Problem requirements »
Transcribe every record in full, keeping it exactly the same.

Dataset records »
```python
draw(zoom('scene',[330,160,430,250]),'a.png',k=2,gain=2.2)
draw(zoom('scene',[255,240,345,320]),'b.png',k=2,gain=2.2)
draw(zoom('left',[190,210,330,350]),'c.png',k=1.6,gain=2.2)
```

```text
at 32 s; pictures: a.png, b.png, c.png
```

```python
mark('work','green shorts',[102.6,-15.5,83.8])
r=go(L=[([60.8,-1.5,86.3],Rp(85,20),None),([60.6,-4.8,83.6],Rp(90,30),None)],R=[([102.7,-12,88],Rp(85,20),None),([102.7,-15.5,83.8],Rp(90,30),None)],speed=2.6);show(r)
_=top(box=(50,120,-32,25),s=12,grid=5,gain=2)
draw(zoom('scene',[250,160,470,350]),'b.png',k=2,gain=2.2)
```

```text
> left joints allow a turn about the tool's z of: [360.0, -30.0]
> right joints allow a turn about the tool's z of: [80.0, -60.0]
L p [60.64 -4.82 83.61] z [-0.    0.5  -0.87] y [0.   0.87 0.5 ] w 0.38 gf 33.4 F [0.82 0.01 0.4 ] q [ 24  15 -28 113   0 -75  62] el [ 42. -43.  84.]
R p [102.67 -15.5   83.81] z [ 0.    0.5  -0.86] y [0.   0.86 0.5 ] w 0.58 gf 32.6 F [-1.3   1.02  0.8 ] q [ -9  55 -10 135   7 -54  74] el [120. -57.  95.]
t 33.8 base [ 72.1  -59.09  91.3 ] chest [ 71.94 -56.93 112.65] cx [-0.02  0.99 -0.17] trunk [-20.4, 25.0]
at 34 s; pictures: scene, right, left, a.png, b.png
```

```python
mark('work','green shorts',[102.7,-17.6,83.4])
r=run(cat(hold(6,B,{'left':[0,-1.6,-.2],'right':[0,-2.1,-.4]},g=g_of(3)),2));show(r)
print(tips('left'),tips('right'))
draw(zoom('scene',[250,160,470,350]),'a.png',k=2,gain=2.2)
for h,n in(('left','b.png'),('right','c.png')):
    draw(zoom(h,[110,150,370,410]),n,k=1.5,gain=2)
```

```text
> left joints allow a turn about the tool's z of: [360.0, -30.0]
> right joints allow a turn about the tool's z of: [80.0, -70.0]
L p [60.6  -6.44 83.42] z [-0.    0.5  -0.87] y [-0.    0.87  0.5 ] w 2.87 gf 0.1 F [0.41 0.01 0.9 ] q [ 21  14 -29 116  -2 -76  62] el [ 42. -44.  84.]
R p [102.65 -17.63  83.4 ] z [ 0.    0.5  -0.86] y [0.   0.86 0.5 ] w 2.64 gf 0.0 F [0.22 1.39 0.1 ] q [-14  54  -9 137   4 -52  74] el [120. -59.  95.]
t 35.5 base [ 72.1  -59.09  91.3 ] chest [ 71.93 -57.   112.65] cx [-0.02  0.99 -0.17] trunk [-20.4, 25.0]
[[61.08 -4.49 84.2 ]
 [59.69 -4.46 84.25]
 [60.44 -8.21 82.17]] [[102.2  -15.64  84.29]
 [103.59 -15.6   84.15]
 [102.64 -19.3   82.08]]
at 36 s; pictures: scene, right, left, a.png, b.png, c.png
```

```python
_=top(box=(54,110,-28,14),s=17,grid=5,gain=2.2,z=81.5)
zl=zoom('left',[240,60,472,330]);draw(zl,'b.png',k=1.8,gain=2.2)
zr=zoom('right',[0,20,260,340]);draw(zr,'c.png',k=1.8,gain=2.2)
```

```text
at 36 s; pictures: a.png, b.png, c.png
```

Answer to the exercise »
```python
draw(zoom('scene',[330,160,430,250]),'a.png',k=2,gain=2.2)
draw(zoom('scene',[255,240,345,320]),'b.png',k=2,gain=2.2)
draw(zoom('left',[190,210,330,350]),'c.png',k=1.6,gain=2.2)
```

```text
at 32 s; pictures: a.png, b.png, c.png
```

```python
mark('work','green shorts',[102.6,-15.5,83.8])
r=go(L=[([60.8,-1.5,86.3],Rp(85,20),None),([60.6,-4.8,83.6],Rp(90,30),None)],R=[([102.7,-12,88],Rp(85,20),None),([102.7,-15.5,83.8],Rp(90,30),None)],speed=2.6);show(r)
_=top(box=(50,120,-32,25),s=12,grid=5,gain=2)
draw(zoom('scene',[250,160,470,350]),'b.png',k=2,gain=2.2)
```

```text
> left joints allow a turn about the tool's z of: [360.0, -30.0]
> right joints allow a turn about the tool's z of: [80.0, -60.0]
L p [60.64 -4.82 83.61] z [-0.    0.5  -0.87] y [0.   0.87 0.5 ] w 0.38 gf 33.4 F [0.82 0.01 0.4 ] q [ 24  15 -28 113   0 -75  62] el [ 42. -43.  84.]
R p [102.67 -15.5   83.81] z [ 0.    0.5  -0.86] y [0.   0.86 0.5 ] w 0.58 gf 32.6 F [-1.3   1.02  0.8 ] q [ -9  55 -10 135   7 -54  74] el [120. -57.  95.]
t 33.8 base [ 72.1  -59.09  91.3 ] chest [ 71.94 -56.93 112.65] cx [-0.02  0.99 -0.17] trunk [-20.4, 25.0]
at 34 s; pictures: scene, right, left, a.png, b.png
```

```python
mark('work','green shorts',[102.7,-17.6,83.4])
r=run(cat(hold(6,B,{'left':[0,-1.6,-.2],'right':[0,-2.1,-.4]},g=g_of(3)),2));show(r)
print(tips('left'),tips('right'))
draw(zoom('scene',[250,160,470,350]),'a.png',k=2,gain=2.2)
for h,n in(('left','b.png'),('right','c.png')):
    draw(zoom(h,[110,150,370,410]),n,k=1.5,gain=2)
```

```text
> left joints allow a turn about the tool's z of: [360.0, -30.0]
> right joints allow a turn about the tool's z of: [80.0, -70.0]
L p [60.6  -6.44 83.42] z [-0.    0.5  -0.87] y [-0.    0.87  0.5 ] w 2.87 gf 0.1 F [0.41 0.01 0.9 ] q [ 21  14 -29 116  -2 -76  62] el [ 42. -44.  84.]
R p [102.65 -17.63  83.4 ] z [ 0.    0.5  -0.86] y [0.   0.86 0.5 ] w 2.64 gf 0.0 F [0.22 1.39 0.1 ] q [-14  54  -9 137   4 -52  74] el [120. -59.  95.]
t 35.5 base [ 72.1  -59.09  91.3 ] chest [ 71.93 -57.   112.65] cx [-0.02  0.99 -0.17] trunk [-20.4, 25.0]
[[61.08 -4.49 84.2 ]
 [59.69 -4.46 84.25]
 [60.44 -8.21 82.17]] [[102.2  -15.64  84.29]
 [103.59 -15.6   84.15]
 [102.64 -19.3   82.08]]
at 36 s; pictures: scene, right, left, a.png, b.png, c.png
```

```python
_=top(box=(54,110,-28,14),s=17,grid=5,gain=2.2,z=81.5)
zl=zoom('left',[240,60,472,330]);draw(zl,'b.png',k=1.8,gain=2.2)
zr=zoom('right',[0,20,260,340]);draw(zr,'c.png',k=1.8,gain=2.2)
```

```text
at 36 s; pictures: a.png, b.png, c.png
```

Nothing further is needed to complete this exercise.